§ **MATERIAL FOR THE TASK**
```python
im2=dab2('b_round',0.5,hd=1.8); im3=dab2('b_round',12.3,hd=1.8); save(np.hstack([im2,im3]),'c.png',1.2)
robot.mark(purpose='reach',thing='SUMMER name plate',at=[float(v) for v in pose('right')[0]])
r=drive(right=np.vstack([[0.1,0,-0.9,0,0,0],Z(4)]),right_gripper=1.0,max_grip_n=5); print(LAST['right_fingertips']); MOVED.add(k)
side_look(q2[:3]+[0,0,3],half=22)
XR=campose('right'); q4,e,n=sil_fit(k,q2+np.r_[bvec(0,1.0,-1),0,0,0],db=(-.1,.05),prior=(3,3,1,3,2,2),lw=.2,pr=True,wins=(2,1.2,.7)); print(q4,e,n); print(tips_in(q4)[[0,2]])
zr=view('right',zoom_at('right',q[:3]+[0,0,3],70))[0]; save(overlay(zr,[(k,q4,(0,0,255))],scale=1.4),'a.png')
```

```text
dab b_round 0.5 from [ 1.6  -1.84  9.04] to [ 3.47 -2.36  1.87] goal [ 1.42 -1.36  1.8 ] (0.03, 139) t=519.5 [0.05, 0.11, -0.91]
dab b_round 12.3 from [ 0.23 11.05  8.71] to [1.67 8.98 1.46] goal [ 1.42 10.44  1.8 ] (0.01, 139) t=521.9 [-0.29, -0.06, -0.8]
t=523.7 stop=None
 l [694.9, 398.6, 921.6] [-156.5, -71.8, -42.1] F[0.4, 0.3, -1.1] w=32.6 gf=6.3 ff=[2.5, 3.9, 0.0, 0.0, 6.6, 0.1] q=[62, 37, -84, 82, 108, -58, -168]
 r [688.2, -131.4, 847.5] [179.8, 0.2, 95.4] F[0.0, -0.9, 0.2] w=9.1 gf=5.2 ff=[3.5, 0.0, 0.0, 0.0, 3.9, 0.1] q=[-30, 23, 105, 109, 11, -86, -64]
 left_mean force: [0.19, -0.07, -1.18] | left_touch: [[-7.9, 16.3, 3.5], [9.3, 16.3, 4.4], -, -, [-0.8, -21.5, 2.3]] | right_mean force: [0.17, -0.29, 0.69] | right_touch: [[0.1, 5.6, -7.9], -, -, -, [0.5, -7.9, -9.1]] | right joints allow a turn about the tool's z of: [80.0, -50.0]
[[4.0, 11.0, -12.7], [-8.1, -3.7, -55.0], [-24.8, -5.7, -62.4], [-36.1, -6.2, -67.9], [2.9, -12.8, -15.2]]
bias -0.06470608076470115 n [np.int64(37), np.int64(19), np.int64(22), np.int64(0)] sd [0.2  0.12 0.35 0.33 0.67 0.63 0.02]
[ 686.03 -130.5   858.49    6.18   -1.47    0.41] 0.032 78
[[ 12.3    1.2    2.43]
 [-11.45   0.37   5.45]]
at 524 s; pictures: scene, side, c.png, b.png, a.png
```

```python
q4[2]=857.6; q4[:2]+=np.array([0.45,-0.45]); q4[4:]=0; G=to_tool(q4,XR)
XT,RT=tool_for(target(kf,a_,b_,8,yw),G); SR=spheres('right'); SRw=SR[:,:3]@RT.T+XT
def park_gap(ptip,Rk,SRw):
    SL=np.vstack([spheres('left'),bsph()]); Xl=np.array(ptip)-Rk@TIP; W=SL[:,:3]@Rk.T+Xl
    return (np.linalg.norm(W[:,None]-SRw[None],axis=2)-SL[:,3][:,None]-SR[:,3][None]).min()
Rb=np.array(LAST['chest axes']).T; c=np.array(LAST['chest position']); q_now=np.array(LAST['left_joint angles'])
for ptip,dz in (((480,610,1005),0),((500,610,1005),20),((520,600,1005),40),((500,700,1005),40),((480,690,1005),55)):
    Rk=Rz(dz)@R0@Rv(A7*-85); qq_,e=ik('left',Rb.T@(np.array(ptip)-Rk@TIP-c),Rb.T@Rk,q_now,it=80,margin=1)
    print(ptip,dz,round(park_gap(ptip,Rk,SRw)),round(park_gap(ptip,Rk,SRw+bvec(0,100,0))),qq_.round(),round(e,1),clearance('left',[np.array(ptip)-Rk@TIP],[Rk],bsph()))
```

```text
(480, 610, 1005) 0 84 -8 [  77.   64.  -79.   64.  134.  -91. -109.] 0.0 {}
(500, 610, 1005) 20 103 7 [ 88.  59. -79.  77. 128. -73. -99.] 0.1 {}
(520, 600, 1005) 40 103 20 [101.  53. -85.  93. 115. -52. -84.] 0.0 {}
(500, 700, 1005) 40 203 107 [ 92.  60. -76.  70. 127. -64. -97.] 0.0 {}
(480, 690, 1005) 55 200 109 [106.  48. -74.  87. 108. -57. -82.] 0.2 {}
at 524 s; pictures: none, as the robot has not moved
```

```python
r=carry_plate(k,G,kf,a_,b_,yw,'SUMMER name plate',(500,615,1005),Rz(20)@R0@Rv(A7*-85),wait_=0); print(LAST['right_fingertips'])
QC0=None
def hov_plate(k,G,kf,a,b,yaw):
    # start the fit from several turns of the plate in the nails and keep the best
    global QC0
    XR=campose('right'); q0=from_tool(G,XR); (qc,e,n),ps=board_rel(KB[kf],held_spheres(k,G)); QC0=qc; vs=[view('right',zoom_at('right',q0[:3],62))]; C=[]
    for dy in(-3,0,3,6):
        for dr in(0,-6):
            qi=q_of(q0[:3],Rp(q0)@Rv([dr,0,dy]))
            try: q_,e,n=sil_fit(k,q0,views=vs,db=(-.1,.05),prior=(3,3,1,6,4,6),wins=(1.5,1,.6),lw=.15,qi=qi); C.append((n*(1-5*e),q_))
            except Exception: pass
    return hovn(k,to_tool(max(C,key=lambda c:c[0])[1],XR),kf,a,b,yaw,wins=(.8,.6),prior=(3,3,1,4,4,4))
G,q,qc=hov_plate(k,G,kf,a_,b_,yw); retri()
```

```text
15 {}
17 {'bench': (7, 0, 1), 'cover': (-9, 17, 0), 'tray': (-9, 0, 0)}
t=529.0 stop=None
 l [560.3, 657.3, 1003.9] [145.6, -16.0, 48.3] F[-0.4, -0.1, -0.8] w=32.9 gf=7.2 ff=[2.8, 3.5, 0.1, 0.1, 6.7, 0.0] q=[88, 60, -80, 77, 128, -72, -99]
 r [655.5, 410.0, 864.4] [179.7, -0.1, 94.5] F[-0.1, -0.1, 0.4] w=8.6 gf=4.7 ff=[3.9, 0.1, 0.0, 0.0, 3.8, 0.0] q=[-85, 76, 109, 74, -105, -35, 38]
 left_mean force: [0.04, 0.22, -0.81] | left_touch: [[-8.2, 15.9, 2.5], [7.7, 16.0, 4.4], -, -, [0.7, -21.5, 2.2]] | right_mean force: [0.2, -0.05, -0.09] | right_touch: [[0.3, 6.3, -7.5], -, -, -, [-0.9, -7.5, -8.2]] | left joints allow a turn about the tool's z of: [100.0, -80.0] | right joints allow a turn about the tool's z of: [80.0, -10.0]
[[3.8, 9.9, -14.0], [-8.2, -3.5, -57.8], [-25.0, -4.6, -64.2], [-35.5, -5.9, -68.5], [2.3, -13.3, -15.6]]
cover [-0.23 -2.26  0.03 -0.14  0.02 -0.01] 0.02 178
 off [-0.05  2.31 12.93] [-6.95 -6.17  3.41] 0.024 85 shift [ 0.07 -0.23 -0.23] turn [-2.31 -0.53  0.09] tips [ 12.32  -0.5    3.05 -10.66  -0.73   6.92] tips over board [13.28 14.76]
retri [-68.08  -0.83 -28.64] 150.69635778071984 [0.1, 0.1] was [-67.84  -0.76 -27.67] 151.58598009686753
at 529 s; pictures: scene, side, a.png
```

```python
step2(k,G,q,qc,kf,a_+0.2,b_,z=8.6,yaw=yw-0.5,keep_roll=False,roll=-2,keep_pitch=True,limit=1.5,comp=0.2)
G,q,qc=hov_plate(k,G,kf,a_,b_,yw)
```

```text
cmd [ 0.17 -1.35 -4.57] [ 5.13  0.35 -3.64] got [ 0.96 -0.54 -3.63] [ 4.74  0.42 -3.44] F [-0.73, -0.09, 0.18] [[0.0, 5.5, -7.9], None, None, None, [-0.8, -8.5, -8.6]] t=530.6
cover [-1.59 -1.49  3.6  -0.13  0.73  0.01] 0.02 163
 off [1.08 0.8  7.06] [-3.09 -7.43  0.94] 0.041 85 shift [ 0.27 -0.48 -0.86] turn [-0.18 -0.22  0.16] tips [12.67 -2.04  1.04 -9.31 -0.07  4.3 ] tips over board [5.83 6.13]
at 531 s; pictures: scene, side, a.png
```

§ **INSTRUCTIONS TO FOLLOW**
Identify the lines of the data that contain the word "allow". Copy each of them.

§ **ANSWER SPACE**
 left_mean force: [0.19, -0.07, -1.18] | left_touch: [[-7.9, 16.3, 3.5], [9.3, 16.3, 4.4], -, -, [-0.8, -21.5, 2.3]] | right_mean force: [0.17, -0.29, 0.69] | right_touch: [[0.1, 5.6, -7.9], -, -, -, [0.5, -7.9, -9.1]] | right joints allow a turn about the tool's z of: [80.0, -50.0]
 left_mean force: [0.04, 0.22, -0.81] | left_touch: [[-8.2, 15.9, 2.5], [7.7, 16.0, 4.4], -, -, [0.7, -21.5, 2.2]] | right_mean force: [0.2, -0.05, -0.09] | right_touch: [[0.3, 6.3, -7.5], -, -, -, [-0.9, -7.5, -8.2]] | left joints allow a turn about the tool's z of: [100.0, -80.0] | right joints allow a turn about the tool's z of: [80.0, -10.0]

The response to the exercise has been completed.